Monday, September 27, 2004

To continue my run of reviews of bad movies, I find it my sad duty to report that the Forgotten is a dire temptation and inspiration of inappropriate critical humor. You know you've got a problem when your deadly-serious dead child/abduction thriller elicits a universal and spontaneous giggle from a matinee crowd of greying adults mid-way through. The story, of a grieving mother who just won't let the memory of her dead child go, is strongly evocative of the plight of the 9/11 widows in the initial twenty or thirty minutes, and the steady tastefulness of that initial twenty or thirty minutes was encouraging. Then the NSA showed up, and seriousness went on holiday. Oh, there was no humor - no intentional humor, at least - but the writing went south along with seriousness, no doubt for a romantic tryst on the beaches around Kitty Hawk.

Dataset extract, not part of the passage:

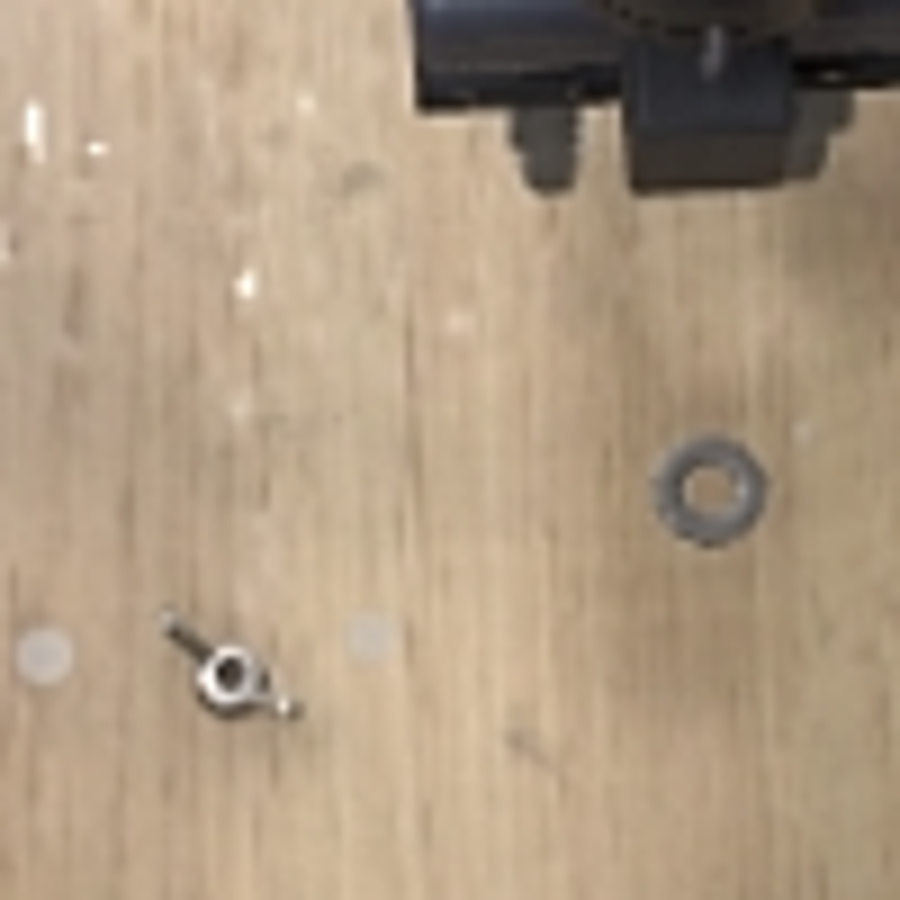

Our unhinged protagonist develops the belief that aliens have abducted her lost son, and not only bewitches a fellow-grieving dimbulb parent into sharing that belief, but by some miracle of fourth-wall influence, convinces the committee of scriptwriters as well. Not long afterwards, the special-effects crew, who have been unobtrusive and restrained up to that moment, introduce God's Bungee Cord, with which the mostly-unseen aliens eject any character who threatens to interfere with the plot - er, "experiment". When I call it "God's Bungee Cord", I'm not kidding. The first time we see it - a moment replicated in the trailers - it looks like the roof of the world ripping off, which seemed, from the trailer-point-of-view, a cool visual metaphor for phildickian revelation of the facade of reality being torn asunder. Not so much, in the actual execution - the roof-ripping is just the necessary and near-instantaneous prelude to the aliens attaching God's Bungee Cord to the now-unnecessary character so that he or she can be catapulted into the great empty sky. It resembles nothing so much as the punishment for getting a question wrong before the bridgekeeper in the Holy Grail.

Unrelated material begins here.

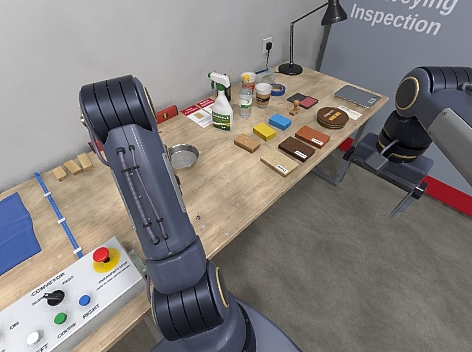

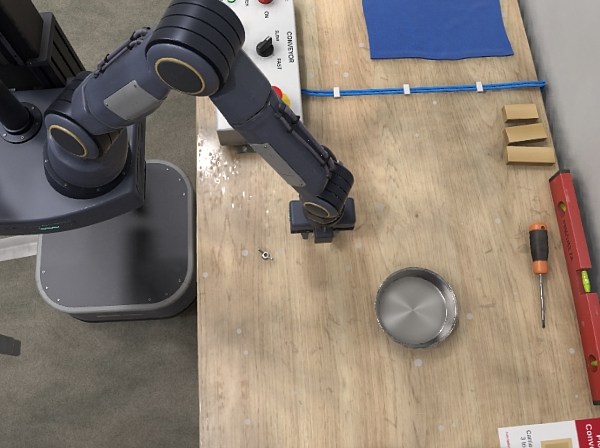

The movie-logic never really recovers from the derangement caused by repeated operations of God's Bungee Cord, but I managed to make through to the sappy, unearned, Hollywood Ending. Normally I fulminate against Hollywood Endings, which often will ruin otherwise-decent movies like What Dreams Might Come. (Yes, I mostly liked that movie, although in the generally-laudable rush to hate the new, piously saintly Robin Williams, I seem to be the only one left in that position.) But a Hollywood Ending can only ruin a movie which has preserved its potential intact to that point of the movie. Ruining a good movie requires that one deliver a mostly-good movie-fractionate into the saccharine-stained hands of the Endmongers to ruin. You can't ruin a bad movie; you can only bring it to a close. So they did; at that point, who cares? Send the horse off to the glue-merchants or the knackers, it's a dead horse either way.